Alka tertawa mendengarnya lalu melangkah mendekati Alika. Menarik hidung bangir adiknya sampai berubah berwarna merah. "Ngeraguin gue nih ceritanya?"
Alika mencebik kesal sembari mengusap hidungnya yang memerah karena ulah sang kakak. Detik berikutnya ia tersenyum dan menarik tubuh Alka untuk berbaring bersamanya lalu memeluknya dengan erat. Mereka tertawa bersama, kemudian Alka meletakkan kepala Alika untuk bersandar di d**a bidangnya.
"Gue sayang banget sama lo," ucap Alka lalu mengecup puncak kepala Alika.
Alika mendongak untuk menatap Alka. "Apalagi gue, Bang. Pokoknya lo jangan pernah sakiti hati cewek ya, Bang. Ingat, kalau lo punya gue. Lo gak bakal rela kan, kalo gue disakiti sama cowok? Karma itu ada, Bang. Janji ya sama gue?" Gadis itu mengangkat jari kelingkingnya, membuat Alka tersenyum lebar lantas menautkan kelingkingnya dengan kelingking Alika.
"I'm promise."
~❣~
Mobil sport yang dikendarai oleh Alka berhenti tepat di depan rumah besar bernuansa putih. Seperti biasa, ia merapikan terlebih dahulu penampilannya dan memastikan tidak ada aroma kemenyan dalam tubuhnya.
Alka berjalan keluar dari dalam mobil dan berdiri di depan pintu utama rumah. Tangannya terangkat untuk menekan bel, tapi berhenti di udara. Tiba-tiba saja jantungnya berdegup kencang, merasa gelisah. Alka menggaruk tengkuknya yang tidak gatal, menarik napas, dan menghembuskan dengan perlahan.
"Bismillah, semoga ada kemajuan malam ini. Ayo, Alka! Doa anak sholeh mudah dikabulkan," semangatnya pada dirinya sendiri. Kemudian, jari tangannya menekan bel sebanyak tiga kali.
Tak lama kemudian, pintu terbuka membuka membuat Alka menarik kedua sudut bibirnya barangkali yang membuka pintu kali ini Melda, jadi ia bisa langsung memberikan senyuman termanisnya pada gadis itu. Namun, ekspetasinya melenceng jauh karena dihadapannya saat ini berdiri seorang wanita setengah baya yang Alka pikir adalah ibunya Melda dan Malvin. Orangtua Melda baru kembali ke Jakarta beberapa jam yang lalu.
Wanita tersebut menautkan kedua alisnya. "Cari siapa, ya?"

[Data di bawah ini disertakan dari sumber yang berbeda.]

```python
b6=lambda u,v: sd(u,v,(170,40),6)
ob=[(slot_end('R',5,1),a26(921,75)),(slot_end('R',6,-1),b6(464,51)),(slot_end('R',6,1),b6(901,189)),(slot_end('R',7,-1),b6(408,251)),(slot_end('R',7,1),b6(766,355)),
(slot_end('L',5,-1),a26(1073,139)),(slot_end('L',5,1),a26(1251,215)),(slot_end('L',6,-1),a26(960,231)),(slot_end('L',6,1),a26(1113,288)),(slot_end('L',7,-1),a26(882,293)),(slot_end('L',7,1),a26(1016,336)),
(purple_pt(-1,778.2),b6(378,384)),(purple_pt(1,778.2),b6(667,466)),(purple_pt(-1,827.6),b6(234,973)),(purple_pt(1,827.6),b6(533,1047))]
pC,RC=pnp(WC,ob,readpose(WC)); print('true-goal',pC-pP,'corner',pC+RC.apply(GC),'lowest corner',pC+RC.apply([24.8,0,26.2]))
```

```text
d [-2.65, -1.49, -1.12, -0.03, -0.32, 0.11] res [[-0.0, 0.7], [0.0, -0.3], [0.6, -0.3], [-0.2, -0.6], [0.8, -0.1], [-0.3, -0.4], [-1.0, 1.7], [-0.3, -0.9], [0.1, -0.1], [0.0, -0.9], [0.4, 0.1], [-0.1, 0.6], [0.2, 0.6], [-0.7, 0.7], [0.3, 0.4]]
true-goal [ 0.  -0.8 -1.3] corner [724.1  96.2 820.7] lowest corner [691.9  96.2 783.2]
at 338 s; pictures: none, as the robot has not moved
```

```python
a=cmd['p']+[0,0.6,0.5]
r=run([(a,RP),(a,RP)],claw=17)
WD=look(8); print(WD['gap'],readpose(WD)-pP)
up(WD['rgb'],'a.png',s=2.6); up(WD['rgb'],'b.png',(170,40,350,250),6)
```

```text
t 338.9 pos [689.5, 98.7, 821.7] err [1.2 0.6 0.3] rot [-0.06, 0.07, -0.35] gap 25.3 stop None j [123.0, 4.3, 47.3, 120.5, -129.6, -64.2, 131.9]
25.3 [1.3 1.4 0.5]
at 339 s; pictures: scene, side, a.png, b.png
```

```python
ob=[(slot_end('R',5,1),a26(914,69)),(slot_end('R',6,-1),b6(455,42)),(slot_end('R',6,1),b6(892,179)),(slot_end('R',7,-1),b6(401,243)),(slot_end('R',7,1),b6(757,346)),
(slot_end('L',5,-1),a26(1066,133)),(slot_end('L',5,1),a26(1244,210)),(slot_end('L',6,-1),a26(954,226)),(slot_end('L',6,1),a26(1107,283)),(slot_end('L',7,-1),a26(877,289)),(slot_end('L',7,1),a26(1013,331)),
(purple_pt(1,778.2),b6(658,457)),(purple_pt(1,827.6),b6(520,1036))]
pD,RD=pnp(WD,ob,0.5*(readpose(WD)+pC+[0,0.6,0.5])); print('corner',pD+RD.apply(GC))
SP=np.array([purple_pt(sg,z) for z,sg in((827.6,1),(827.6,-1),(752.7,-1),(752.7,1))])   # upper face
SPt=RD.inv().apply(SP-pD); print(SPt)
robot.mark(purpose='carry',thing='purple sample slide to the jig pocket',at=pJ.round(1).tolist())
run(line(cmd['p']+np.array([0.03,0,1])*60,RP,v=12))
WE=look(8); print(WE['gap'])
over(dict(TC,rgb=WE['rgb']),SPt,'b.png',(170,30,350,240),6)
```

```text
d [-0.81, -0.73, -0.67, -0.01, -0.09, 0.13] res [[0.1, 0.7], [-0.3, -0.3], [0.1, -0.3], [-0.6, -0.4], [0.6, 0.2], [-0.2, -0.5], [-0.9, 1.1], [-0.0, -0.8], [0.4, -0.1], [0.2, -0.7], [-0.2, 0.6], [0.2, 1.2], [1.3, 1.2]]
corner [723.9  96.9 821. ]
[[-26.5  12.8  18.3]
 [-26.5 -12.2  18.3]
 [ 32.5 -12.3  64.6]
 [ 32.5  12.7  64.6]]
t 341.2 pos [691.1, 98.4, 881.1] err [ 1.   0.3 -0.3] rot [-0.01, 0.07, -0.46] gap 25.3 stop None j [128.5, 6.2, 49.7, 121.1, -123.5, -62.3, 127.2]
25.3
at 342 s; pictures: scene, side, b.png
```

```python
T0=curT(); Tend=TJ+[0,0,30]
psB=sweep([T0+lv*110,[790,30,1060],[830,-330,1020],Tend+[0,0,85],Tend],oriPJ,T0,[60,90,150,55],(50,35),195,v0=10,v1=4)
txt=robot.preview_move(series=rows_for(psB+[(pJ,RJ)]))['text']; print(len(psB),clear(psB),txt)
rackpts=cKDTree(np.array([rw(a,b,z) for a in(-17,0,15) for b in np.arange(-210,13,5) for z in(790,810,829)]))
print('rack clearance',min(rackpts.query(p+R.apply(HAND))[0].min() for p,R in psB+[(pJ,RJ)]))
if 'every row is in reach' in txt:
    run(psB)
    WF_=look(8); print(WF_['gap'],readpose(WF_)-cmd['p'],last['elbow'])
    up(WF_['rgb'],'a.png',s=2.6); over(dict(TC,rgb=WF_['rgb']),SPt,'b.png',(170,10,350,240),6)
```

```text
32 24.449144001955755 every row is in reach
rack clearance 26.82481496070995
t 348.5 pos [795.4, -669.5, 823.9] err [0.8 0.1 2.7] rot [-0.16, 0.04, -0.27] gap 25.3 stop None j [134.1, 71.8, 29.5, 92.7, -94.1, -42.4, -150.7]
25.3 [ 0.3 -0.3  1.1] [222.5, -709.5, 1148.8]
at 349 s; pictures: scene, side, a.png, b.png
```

"Calon bini," ucap Alka diluar kendali. "Eh! Melda maksudnya, Tante."
Wanita itu tersenyum geli. "Oh, nyari Melda. Saya Risa, Mamanya," ujarnya memperkenalkan diri seraya mengulurkan tangan.
Alka tersenyum merekah seraya mencium punggung tangan itu. "Alka, Tan. Utusan semesta yang dikirim untuk melengkapi hidup Melda."
"Bisa aja kamu," kekeh Risa. Lalu ia tampak berpikir. "Wajah kamu seperti tidak asing di mata Tante."
"Kan saya masih ada ikatan darah sama Justin Bieber, Tan," canda Alka.
Risa tertawa sembari menepuk-nepuk pundak Alka. "Ayo, masuk, Nak Alka. Biar Tante panggilkan Melda."
Alka mengangguk dan melangkah masuk ke dalam rumah. Laki-laki itu duduk di ruang tamu dengan kedua mata mengedar memperhatikan ruangan. Tatapannya terkunci pada satu foto berukuran besar terpampang di dinding di depannya. Tampak empat orang itu tersenyum bahagia. Lalu, Alka menangkap beberapa foto keluarga lainnya yang terpajang di sana, pantas ia tidak tahu kalau Melda adalah adik Malvin, ia tidak pernah masuk sebelumnya ke dalam rumah Malvin karena terlalu banyak menghabiskan waktu di jalan atau apartemen pribadinya.
"Den, ini minuman sama camilannya."
Alka tersenyum sopan sambil mengangguk saat Bi Inah meletakan segelas sirup dan dua toples makanan ringan. Bi Inah segera pamit untuk kembali ke dapur.
Di tempat yang berbeda, alunan musik mengalun merdu mendominasi ruangan. Melda berbaring di atas sofa berwarna krem dengan kaki kiri yang ditumpangkan pada kaki kanannya yang ia tekuk. Pandangan gadis itu fokus pada layar ponsel yang tengah menampilkan deretan produk-produk tren masa kini.
Pintu kamar terbuka. Risa tersenyum hangat melihat Melda lalu berjalan menghampirinya.
"Mel," panggil Risa membuat Melda menoleh lalu mematikan musik yang tengah mengalun.
"Kenapa, Ma?" Melda merubah posisinya menjadi duduk.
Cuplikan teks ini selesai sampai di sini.